The changes to the vegetation, for instance, were because Cityscapes represents mostly German cities. But Richter said the revamped color palette was due to the recording equipment:

Cityscapes was recorded with an automotive-grade camera, which has this characteristic green tint. Consequently, images enhanced to look like Cityscapes also get this green tint. Vistas was recorded with a diverse set of cameras, including, for example, smartphone cameras. Images from Vistas are much more vibrant and you can see this in the results by our method.
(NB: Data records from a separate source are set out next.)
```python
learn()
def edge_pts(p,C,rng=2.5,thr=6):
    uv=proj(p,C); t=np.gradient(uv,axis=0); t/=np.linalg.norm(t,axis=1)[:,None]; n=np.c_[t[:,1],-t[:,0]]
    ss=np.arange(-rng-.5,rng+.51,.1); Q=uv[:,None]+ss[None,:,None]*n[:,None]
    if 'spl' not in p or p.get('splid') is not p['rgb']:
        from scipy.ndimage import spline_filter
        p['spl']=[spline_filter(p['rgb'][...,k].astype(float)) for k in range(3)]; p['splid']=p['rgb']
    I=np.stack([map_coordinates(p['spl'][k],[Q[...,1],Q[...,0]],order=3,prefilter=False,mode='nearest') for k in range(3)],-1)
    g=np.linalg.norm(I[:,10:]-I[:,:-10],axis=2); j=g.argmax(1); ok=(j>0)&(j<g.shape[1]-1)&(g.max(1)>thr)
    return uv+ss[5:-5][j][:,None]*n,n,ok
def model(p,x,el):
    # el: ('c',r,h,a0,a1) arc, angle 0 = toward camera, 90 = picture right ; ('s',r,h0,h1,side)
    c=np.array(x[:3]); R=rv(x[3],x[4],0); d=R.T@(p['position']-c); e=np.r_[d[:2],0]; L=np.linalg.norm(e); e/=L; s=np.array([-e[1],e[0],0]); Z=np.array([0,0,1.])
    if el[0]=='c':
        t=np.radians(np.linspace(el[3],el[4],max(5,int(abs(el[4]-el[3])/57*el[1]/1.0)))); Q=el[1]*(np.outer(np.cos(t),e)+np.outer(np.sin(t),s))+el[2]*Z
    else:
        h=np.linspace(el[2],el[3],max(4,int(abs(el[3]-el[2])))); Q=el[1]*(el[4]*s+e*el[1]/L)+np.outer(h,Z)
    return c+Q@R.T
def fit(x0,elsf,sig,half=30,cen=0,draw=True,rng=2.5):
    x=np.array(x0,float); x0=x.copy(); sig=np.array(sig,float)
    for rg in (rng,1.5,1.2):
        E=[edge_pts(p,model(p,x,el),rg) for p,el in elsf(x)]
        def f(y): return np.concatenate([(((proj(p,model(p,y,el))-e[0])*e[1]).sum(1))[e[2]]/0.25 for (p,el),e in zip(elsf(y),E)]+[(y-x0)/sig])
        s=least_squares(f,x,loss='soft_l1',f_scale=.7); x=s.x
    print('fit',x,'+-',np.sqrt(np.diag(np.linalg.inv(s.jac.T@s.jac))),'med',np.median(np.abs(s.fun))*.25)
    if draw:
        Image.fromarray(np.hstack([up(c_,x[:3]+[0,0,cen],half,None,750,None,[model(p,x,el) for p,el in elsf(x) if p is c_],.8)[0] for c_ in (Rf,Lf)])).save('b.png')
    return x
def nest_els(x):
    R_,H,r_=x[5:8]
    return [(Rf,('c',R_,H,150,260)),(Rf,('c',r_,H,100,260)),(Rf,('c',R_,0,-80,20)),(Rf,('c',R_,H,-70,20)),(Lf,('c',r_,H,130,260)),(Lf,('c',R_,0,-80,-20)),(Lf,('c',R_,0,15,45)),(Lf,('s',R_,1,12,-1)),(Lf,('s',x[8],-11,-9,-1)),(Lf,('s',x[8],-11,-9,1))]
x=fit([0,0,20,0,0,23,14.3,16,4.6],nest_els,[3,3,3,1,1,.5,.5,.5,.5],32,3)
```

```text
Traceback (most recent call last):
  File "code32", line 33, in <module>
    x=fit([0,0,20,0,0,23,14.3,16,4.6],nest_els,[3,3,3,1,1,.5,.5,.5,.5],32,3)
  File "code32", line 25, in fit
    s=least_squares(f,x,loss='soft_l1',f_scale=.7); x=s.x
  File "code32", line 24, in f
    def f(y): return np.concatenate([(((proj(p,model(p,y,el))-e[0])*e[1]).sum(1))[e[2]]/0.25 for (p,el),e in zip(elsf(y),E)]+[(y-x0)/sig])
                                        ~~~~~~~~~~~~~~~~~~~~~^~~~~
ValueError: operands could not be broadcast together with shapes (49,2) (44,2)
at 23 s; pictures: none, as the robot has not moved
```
Convolutional networks for GTA V trained on different datasets.
Credit: Richter, Abu AlHaija, and Koltun
The method reproduces the characteristic appearance of the training data, while maintaining the structure of the original GTA images.

The researchers acknowledge that their approach isn’t perfect. While the method excels at road textures, cars, and vegetation, objects and scenes that are less common in the training data, such as close-up pedestrians, are modified less convincingly.

Richter said unrealistic aspects of GTA V also impacted the output:

There is far less traffic in GTA than in the real world, be it California or German cities. The way our method is set up, it should not and will not change this. It will not add cars or pedestrian if they are not there in the original game footage.

The same happens with trash on the street or the sidewalk. So the clean scenes from GTA with less dirt and traffic than the real world may look less realistic than real photos.

The method still needs further optimization for real-time applications. However, the researchers envision integrating it into game engines to advance the level of realism.

Richter said some existing game engines already enable access to data that can be connected to the system:

Depending on the game and the budget, I can imagine people playing around with this technique and maybe integrating it for some parts either during development or post-processing of games, simulations, or movies.

I’m also intrigued by the prospect of adapting games to new settings. Perhaps one day we’ll be able to relocate Assassin’s Creed to a photorealistic Khmer Empire, or transport Red Dead Redemption to Ned Kelly’s Australia? It won’t happen tomorrow, but we’re getting closer to video game footage that’s indistinguishable from real life.